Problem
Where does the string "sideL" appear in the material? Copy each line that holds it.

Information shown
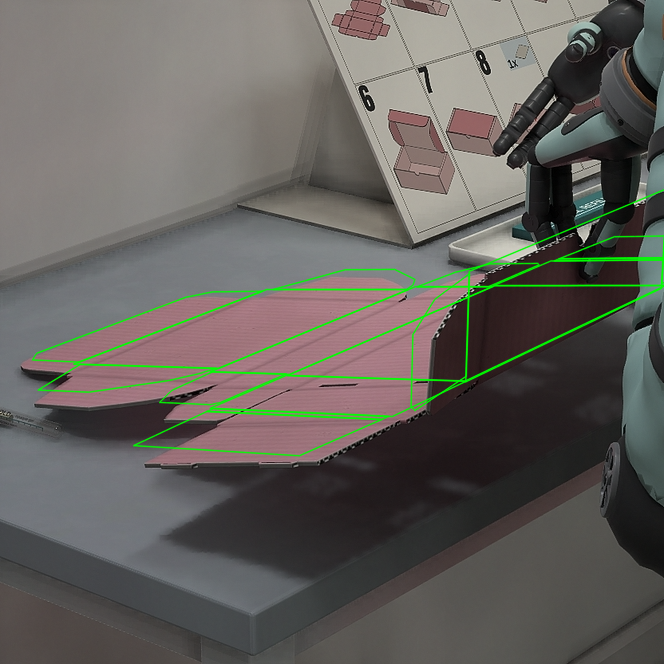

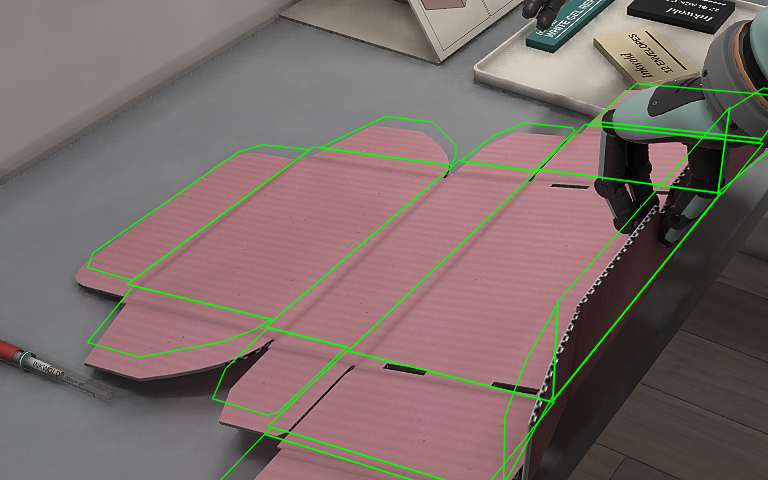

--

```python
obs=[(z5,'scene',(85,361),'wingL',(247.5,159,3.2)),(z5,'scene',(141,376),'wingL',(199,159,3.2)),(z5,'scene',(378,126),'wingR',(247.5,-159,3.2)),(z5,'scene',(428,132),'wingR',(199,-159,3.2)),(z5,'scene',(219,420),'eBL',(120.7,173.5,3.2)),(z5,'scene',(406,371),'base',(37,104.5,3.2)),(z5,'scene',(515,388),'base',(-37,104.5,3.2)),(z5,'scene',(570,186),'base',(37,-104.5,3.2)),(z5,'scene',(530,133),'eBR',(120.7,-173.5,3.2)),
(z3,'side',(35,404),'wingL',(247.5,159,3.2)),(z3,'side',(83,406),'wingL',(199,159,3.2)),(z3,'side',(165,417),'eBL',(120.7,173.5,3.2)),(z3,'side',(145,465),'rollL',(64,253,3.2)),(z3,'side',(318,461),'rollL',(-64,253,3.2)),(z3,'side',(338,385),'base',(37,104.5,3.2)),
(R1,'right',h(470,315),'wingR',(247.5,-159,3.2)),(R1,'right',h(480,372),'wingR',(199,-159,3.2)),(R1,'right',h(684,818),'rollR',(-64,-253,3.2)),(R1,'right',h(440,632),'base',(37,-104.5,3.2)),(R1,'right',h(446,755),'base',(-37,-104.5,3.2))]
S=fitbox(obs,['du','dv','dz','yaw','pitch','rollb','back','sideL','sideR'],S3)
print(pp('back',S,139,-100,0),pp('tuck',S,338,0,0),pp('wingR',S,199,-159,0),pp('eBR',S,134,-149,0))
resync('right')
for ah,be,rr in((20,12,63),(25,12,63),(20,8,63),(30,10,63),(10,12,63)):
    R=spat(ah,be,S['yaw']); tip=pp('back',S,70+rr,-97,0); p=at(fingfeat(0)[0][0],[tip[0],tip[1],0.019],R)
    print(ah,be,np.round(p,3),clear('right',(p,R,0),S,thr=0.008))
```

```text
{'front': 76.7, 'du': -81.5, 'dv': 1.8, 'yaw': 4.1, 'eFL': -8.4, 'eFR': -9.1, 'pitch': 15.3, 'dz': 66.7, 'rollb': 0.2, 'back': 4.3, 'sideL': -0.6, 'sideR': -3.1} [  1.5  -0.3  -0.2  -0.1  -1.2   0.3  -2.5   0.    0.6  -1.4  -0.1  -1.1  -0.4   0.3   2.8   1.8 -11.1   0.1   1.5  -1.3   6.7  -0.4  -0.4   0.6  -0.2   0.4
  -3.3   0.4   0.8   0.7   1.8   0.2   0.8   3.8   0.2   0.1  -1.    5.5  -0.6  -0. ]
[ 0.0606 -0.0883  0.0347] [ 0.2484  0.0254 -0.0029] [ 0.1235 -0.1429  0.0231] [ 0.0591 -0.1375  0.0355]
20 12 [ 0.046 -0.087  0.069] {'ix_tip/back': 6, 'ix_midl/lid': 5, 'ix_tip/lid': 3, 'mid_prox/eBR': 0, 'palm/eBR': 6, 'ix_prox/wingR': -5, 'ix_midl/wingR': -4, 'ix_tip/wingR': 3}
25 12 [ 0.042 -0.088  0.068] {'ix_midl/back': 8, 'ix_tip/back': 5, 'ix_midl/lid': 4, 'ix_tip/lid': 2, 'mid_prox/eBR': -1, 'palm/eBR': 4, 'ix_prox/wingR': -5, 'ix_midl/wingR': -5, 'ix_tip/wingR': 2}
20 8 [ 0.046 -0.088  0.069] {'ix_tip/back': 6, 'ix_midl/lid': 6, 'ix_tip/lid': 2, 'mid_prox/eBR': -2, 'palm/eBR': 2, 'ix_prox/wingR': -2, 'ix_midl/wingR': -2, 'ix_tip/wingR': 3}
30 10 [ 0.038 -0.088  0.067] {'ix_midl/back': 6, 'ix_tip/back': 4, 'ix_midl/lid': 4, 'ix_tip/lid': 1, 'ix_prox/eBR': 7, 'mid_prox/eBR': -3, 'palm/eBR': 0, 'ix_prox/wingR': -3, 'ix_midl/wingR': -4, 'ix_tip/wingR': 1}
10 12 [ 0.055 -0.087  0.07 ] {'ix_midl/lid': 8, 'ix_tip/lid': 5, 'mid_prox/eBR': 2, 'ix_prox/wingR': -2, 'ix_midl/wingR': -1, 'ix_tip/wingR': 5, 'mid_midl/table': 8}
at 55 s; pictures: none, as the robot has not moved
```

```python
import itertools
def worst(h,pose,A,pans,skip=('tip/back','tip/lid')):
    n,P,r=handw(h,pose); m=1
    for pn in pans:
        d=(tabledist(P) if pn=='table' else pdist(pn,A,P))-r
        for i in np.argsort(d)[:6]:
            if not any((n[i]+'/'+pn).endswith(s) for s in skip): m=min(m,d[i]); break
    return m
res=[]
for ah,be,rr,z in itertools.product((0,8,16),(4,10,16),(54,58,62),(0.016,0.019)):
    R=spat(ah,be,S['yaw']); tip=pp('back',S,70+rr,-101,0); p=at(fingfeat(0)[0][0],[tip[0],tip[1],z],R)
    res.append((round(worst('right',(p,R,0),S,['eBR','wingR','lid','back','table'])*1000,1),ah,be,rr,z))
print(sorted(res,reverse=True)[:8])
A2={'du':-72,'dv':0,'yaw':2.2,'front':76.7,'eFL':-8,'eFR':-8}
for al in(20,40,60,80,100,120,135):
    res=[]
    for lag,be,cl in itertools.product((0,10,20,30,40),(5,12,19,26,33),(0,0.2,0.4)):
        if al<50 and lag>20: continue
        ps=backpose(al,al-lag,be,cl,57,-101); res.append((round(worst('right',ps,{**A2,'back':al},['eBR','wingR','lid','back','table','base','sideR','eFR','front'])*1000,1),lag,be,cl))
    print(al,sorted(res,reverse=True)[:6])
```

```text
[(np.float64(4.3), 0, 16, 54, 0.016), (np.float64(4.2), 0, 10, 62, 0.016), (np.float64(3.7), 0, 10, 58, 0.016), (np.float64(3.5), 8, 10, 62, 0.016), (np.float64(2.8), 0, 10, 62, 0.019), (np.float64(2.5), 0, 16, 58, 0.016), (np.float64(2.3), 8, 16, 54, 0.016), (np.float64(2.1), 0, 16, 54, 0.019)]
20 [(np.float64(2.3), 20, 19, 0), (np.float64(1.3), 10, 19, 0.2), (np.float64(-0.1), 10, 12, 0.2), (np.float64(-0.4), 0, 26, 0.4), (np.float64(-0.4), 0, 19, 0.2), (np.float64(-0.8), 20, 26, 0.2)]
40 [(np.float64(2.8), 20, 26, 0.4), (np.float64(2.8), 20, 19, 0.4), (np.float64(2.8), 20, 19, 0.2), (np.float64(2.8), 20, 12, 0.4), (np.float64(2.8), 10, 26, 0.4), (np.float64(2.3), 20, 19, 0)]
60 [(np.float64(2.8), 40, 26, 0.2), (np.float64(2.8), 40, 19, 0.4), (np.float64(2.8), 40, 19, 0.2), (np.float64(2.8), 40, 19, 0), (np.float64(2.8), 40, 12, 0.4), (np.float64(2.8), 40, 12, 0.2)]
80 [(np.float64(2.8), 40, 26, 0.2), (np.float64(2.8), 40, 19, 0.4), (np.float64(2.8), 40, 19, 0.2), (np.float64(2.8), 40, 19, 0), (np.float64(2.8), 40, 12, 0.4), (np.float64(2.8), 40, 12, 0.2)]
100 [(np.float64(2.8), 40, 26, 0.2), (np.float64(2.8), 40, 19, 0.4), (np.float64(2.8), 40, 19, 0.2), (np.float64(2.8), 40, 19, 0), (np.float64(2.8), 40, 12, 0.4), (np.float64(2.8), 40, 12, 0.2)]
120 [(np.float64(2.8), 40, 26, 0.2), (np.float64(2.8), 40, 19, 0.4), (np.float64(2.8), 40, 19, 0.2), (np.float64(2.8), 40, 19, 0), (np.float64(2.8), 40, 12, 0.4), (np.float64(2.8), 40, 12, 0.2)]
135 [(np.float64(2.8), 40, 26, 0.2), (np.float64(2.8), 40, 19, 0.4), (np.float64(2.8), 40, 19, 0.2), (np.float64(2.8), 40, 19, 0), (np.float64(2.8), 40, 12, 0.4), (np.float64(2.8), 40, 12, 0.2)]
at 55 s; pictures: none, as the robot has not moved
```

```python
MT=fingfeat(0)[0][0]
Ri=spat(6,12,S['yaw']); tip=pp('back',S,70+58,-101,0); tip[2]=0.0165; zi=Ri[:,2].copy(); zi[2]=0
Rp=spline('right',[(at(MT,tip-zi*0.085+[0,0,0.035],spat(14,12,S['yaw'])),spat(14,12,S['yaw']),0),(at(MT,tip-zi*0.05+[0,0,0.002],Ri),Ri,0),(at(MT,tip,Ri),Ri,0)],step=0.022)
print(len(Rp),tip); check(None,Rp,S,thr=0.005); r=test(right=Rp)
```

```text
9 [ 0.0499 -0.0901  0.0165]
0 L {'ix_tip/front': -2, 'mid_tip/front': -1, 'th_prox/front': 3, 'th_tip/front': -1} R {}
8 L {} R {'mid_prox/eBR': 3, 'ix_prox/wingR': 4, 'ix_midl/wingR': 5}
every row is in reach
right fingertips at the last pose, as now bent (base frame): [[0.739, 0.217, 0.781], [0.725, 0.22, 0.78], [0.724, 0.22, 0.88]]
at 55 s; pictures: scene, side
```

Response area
S=fitbox(obs,['du','dv','dz','yaw','pitch','rollb','back','sideL','sideR'],S3)
{'front': 76.7, 'du': -81.5, 'dv': 1.8, 'yaw': 4.1, 'eFL': -8.4, 'eFR': -9.1, 'pitch': 15.3, 'dz': 66.7, 'rollb': 0.2, 'back': 4.3, 'sideL': -0.6, 'sideR': -3.1} [  1.5  -0.3  -0.2  -0.1  -1.2   0.3  -2.5   0.    0.6  -1.4  -0.1  -1.1  -0.4   0.3   2.8   1.8 -11.1   0.1   1.5  -1.3   6.7  -0.4  -0.4   0.6  -0.2   0.4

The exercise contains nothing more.